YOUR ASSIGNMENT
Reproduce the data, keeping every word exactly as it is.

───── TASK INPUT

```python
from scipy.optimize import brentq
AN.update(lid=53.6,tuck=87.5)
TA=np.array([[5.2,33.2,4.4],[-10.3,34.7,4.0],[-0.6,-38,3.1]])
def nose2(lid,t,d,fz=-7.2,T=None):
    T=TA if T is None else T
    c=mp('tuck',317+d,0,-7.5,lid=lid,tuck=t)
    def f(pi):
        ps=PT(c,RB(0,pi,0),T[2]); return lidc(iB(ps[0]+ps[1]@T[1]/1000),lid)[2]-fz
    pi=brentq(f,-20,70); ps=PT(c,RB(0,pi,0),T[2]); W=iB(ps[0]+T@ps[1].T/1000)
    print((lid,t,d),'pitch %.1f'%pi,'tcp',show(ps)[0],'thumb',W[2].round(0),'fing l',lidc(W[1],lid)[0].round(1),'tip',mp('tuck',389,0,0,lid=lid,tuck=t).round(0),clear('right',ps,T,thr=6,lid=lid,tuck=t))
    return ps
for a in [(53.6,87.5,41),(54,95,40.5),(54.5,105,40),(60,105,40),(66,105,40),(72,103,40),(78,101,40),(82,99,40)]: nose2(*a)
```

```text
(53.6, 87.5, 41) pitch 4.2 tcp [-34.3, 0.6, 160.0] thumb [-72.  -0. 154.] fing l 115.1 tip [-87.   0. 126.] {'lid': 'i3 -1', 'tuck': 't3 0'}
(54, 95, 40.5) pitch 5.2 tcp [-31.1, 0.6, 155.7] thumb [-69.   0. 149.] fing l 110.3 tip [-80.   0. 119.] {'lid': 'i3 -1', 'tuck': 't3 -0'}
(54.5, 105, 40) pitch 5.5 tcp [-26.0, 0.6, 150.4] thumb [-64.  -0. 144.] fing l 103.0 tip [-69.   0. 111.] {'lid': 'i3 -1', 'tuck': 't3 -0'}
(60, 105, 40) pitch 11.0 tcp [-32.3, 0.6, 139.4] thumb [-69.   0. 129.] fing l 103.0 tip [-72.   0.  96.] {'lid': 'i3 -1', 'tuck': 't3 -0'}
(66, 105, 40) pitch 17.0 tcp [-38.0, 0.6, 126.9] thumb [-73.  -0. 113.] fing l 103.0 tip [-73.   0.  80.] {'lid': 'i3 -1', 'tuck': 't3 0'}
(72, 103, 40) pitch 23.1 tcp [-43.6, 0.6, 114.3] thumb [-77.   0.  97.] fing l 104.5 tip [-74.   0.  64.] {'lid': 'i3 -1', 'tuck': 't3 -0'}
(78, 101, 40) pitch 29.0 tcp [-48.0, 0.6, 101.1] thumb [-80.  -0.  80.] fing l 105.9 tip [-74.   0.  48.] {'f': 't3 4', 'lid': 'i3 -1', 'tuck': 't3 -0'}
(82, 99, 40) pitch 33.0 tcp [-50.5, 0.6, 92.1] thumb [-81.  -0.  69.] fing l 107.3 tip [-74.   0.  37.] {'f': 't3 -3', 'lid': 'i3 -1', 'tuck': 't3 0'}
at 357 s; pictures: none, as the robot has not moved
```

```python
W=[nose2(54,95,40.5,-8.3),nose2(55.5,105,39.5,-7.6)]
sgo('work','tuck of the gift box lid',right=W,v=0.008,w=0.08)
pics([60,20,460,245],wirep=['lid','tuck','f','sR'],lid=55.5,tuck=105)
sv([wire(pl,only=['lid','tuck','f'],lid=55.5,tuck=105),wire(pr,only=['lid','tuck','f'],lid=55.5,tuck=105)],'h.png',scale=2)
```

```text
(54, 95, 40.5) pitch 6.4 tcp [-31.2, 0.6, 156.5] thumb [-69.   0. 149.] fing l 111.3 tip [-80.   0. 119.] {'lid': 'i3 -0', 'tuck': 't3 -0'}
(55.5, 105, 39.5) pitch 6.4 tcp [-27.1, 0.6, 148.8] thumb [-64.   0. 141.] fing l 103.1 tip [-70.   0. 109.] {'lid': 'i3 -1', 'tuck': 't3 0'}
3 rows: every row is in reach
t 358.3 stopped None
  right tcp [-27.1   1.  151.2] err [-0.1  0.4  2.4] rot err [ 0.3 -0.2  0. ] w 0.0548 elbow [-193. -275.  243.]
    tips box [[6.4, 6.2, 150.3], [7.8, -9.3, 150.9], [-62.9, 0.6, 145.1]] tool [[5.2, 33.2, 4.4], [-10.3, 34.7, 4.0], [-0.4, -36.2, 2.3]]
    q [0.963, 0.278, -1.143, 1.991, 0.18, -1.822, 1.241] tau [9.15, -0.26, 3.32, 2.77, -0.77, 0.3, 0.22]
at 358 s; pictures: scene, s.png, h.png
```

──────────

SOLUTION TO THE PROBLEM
```python
from scipy.optimize import brentq
AN.update(lid=53.6,tuck=87.5)
TA=np.array([[5.2,33.2,4.4],[-10.3,34.7,4.0],[-0.6,-38,3.1]])
def nose2(lid,t,d,fz=-7.2,T=None):
    T=TA if T is None else T
    c=mp('tuck',317+d,0,-7.5,lid=lid,tuck=t)
    def f(pi):
        ps=PT(c,RB(0,pi,0),T[2]); return lidc(iB(ps[0]+ps[1]@T[1]/1000),lid)[2]-fz
    pi=brentq(f,-20,70); ps=PT(c,RB(0,pi,0),T[2]); W=iB(ps[0]+T@ps[1].T/1000)
    print((lid,t,d),'pitch %.1f'%pi,'tcp',show(ps)[0],'thumb',W[2].round(0),'fing l',lidc(W[1],lid)[0].round(1),'tip',mp('tuck',389,0,0,lid=lid,tuck=t).round(0),clear('right',ps,T,thr=6,lid=lid,tuck=t))
    return ps
for a in [(53.6,87.5,41),(54,95,40.5),(54.5,105,40),(60,105,40),(66,105,40),(72,103,40),(78,101,40),(82,99,40)]: nose2(*a)
```

```text
(53.6, 87.5, 41) pitch 4.2 tcp [-34.3, 0.6, 160.0] thumb [-72.  -0. 154.] fing l 115.1 tip [-87.   0. 126.] {'lid': 'i3 -1', 'tuck': 't3 0'}
(54, 95, 40.5) pitch 5.2 tcp [-31.1, 0.6, 155.7] thumb [-69.   0. 149.] fing l 110.3 tip [-80.   0. 119.] {'lid': 'i3 -1', 'tuck': 't3 -0'}
(54.5, 105, 40) pitch 5.5 tcp [-26.0, 0.6, 150.4] thumb [-64.  -0. 144.] fing l 103.0 tip [-69.   0. 111.] {'lid': 'i3 -1', 'tuck': 't3 -0'}
(60, 105, 40) pitch 11.0 tcp [-32.3, 0.6, 139.4] thumb [-69.   0. 129.] fing l 103.0 tip [-72.   0.  96.] {'lid': 'i3 -1', 'tuck': 't3 -0'}
(66, 105, 40) pitch 17.0 tcp [-38.0, 0.6, 126.9] thumb [-73.  -0. 113.] fing l 103.0 tip [-73.   0.  80.] {'lid': 'i3 -1', 'tuck': 't3 0'}
(72, 103, 40) pitch 23.1 tcp [-43.6, 0.6, 114.3] thumb [-77.   0.  97.] fing l 104.5 tip [-74.   0.  64.] {'lid': 'i3 -1', 'tuck': 't3 -0'}
(78, 101, 40) pitch 29.0 tcp [-48.0, 0.6, 101.1] thumb [-80.  -0.  80.] fing l 105.9 tip [-74.   0.  48.] {'f': 't3 4', 'lid': 'i3 -1', 'tuck': 't3 -0'}
(82, 99, 40) pitch 33.0 tcp [-50.5, 0.6, 92.1] thumb [-81.  -0.  69.] fing l 107.3 tip [-74.   0.  37.] {'f': 't3 -3', 'lid': 'i3 -1', 'tuck': 't3 0'}
at 357 s; pictures: none, as the robot has not moved
```

```python
W=[nose2(54,95,40.5,-8.3),nose2(55.5,105,39.5,-7.6)]
sgo('work','tuck of the gift box lid',right=W,v=0.008,w=0.08)
pics([60,20,460,245],wirep=['lid','tuck','f','sR'],lid=55.5,tuck=105)
sv([wire(pl,only=['lid','tuck','f'],lid=55.5,tuck=105),wire(pr,only=['lid','tuck','f'],lid=55.5,tuck=105)],'h.png',scale=2)
```

```text
(54, 95, 40.5) pitch 6.4 tcp [-31.2, 0.6, 156.5] thumb [-69.   0. 149.] fing l 111.3 tip [-80.   0. 119.] {'lid': 'i3 -0', 'tuck': 't3 -0'}
(55.5, 105, 39.5) pitch 6.4 tcp [-27.1, 0.6, 148.8] thumb [-64.   0. 141.] fing l 103.1 tip [-70.   0. 109.] {'lid': 'i3 -1', 'tuck': 't3 0'}
3 rows: every row is in reach
t 358.3 stopped None
  right tcp [-27.1   1.  151.2] err [-0.1  0.4  2.4] rot err [ 0.3 -0.2  0. ] w 0.0548 elbow [-193. -275.  243.]
    tips box [[6.4, 6.2, 150.3], [7.8, -9.3, 150.9], [-62.9, 0.6, 145.1]] tool [[5.2, 33.2, 4.4], [-10.3, 34.7, 4.0], [-0.4, -36.2, 2.3]]
    q [0.963, 0.278, -1.143, 1.991, 0.18, -1.822, 1.241] tau [9.15, -0.26, 3.32, 2.77, -0.77, 0.3, 0.22]
at 358 s; pictures: scene, s.png, h.png
```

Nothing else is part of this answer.